La Gazette

des Comores

Bouhar, un des leaders historiques du PASOCO s’en est allé

Bouhar, un des leaders historiques du PASOCO s’en est allé © : HZK-LGDC

Dans la nuit du 1er au 2 octobre 2020, un des leaders historiques du Parti Socialiste des Comores (PASOCO), Bouhar Mzé Abdoulwahab Ali Abdallah, a rendu l’âme, à la suite d’une très longue maladie. Bouhar comme le surnomme affectueusement, tous ceux qui l’ont connu, est une figure politique légendaire, un symbole dans la lutte pour l’indépendance des Comores.

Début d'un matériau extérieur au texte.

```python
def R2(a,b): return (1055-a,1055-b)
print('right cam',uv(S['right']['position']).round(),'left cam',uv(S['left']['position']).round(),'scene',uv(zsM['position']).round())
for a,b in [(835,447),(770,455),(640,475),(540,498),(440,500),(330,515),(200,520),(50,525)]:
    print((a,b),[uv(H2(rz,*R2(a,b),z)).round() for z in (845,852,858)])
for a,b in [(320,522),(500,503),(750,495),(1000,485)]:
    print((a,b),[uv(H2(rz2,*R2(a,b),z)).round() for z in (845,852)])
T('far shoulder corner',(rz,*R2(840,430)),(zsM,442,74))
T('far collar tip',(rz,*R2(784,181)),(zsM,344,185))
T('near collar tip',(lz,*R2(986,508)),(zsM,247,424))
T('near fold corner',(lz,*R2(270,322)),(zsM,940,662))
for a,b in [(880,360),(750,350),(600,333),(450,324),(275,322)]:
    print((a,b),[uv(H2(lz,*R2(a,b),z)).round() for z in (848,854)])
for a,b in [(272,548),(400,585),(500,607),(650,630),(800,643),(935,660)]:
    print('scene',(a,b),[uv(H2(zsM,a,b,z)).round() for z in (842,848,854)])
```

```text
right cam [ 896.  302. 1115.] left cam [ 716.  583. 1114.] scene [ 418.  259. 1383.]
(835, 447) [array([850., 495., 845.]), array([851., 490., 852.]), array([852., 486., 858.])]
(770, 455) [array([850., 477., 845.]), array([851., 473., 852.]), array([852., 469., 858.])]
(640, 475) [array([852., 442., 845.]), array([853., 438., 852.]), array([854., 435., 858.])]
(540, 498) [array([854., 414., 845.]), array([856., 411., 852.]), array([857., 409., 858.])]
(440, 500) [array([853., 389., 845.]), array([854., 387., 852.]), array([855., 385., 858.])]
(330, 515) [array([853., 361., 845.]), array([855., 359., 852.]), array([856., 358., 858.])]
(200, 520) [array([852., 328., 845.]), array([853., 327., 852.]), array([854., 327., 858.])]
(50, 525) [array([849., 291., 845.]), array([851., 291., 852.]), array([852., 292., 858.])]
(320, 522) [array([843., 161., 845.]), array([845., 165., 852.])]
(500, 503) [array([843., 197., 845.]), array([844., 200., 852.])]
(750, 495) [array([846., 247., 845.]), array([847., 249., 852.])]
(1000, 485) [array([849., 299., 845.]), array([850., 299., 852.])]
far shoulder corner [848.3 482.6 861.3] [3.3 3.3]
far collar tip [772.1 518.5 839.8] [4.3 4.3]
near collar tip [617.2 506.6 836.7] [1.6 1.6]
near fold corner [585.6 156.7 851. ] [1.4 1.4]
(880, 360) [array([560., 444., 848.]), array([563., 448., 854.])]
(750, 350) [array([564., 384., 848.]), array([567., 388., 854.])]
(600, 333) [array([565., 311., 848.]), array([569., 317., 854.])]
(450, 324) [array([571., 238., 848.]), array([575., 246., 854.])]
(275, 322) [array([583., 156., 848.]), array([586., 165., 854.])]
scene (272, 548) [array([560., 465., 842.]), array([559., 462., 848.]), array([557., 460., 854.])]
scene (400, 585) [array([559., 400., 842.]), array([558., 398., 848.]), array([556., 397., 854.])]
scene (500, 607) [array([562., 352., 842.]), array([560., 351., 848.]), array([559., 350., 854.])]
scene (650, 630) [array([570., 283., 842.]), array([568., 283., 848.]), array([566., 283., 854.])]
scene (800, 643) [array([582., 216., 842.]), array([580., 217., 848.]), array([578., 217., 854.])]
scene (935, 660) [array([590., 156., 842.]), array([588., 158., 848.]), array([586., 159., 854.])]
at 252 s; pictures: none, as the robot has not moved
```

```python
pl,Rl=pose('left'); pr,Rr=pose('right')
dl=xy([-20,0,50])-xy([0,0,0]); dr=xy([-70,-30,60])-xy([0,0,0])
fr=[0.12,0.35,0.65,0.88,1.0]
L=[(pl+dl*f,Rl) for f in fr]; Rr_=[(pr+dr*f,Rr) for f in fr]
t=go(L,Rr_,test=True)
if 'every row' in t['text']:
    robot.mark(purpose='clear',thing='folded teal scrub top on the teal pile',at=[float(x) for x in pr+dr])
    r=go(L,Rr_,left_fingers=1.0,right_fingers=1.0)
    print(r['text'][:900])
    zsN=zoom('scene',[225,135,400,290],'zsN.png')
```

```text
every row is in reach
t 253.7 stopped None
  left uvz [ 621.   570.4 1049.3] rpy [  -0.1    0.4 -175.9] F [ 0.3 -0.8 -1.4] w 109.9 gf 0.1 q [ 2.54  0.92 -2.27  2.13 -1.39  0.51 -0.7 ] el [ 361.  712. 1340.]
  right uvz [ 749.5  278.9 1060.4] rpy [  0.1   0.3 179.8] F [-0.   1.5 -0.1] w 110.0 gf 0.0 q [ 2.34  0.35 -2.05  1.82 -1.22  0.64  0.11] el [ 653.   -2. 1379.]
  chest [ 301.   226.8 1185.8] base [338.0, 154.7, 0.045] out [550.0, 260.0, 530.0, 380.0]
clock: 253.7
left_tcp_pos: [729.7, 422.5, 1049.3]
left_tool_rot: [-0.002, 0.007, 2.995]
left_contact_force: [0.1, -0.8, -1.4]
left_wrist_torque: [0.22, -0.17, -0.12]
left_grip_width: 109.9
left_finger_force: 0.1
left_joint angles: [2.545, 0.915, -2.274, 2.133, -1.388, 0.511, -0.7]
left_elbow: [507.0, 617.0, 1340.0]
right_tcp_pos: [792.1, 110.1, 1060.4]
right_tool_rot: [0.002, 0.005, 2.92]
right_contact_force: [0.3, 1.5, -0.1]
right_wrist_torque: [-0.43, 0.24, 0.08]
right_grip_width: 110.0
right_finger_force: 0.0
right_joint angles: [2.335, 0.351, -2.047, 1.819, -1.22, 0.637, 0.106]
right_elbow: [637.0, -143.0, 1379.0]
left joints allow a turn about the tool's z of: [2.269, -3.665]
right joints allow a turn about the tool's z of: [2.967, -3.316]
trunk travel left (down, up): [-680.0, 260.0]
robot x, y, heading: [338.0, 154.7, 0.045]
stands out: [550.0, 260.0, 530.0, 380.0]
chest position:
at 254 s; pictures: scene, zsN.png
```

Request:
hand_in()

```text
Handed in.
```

Son nom est souvent assimilé à la lutte pour l’indépendance. Militant de première heure du PASOCO, il a sillonné et parcouru l’ensemble des villes et villages de l’archipel dans le but de sensibiliser et de mobiliser la population en faveur de l’indépendance des Comores. Comme le rappelle un jeune de l’époque Kamalidin Ben Ali dans les réseaux sociaux « il était le premier homme politique, que j'ai vu de très près, discourir pendant mon enfance. Lors d'une festivité, il a demandé à parler au public. Il monta à la tribune et prononça un discours enflammé, pour l'émancipation du peuple et la libération nationale. Car, à l'époque le PASOCO, avait du mal à pouvoir faire meeting. Les dirigeants du parti profitaient de toutes les occasions pour s'adresser aux gens ».

 

C’est après la grève des lycéens de 1968 qu’est né le PASOCO. Ce parti et le Mouvement de Libération Nationale des Comores (MOLINACO), sont parmi les premiers partis ayant ouvertement combattu pour l’indépendance des Comores. Bouhar est membre de son noyau dirigeant avec de nombreux jeunes intellectuels fonctionnaires comme Mohamed Ali Mbalia, Bruno Humblot, Abdou Zakaria, Salim Hadji Himidi, Abdoulkadir Hamissi, Mohmaed Fazul, Mme Abida Chabane, Said Ahmed Said Ali dit Charif, Jaffar El-Macelie et Ali Yachourtu Bourhane.

 

Bouhar est connu pour avoir été à la fois un orateur hors pair et un homme d’action. Son engagement pour l’indépendance lui valut d’être plusieurs arrêté et emprisonné par les autorités de l’autonomie interne. Il a été un infatigable et remarquable défenseur des masses populaires comme on disait à l’époque. Après l’indépendance, Bouhar avait consacré une grande partie de sa vie à travailler auprès des paysans. Il était producteur agricole reconnu et avait été même sélectionné pour représenter les Comores à la foire agricole de l’île de la Réunion. C’était sa dernière apparition publique car depuis ce voyage bourbonnais, il est tombé malade et était resté en retrait de la vie publique. Bouhar a été inhumé dans son village natal de Dembeni (Ngazidja). Un hommage funèbre lui a été rendu pour son combat au service du pays. Les témoignages de sympathie dans les réseaux sociaux montrent à l’évidence que son combat n’a pas été vain.

 

On notera que l’année en cours aura été une hécatombe pour de nombreuses figures de l’indépendance des Comores. Elle a vu la disparition coup sur coup de Mouzaoir Abdallah, d’Abdoulmadjid Youssouf, de Salim Hadj Himidi, de Salim Djabir, d’Ibrahime Halidi, d’Abdou Mhoumadi.

 

Il serait peut-être temps que notre pays commence à écrire son histoire officielle et à accorder la place qui revient à ses femmes et ses hommes illustres. Certes la mémoire collective sait qu’il y a eu des personnes qui se sont battues pour l’accession à l’indépendance mais beaucoup de jeunes ne connaissent pas l’histoire de cette lutte. Ce devoir de mémoire est indispensable pour l’éveil et l’engagement véritables des nouvelles générations en faveur du développement du pays.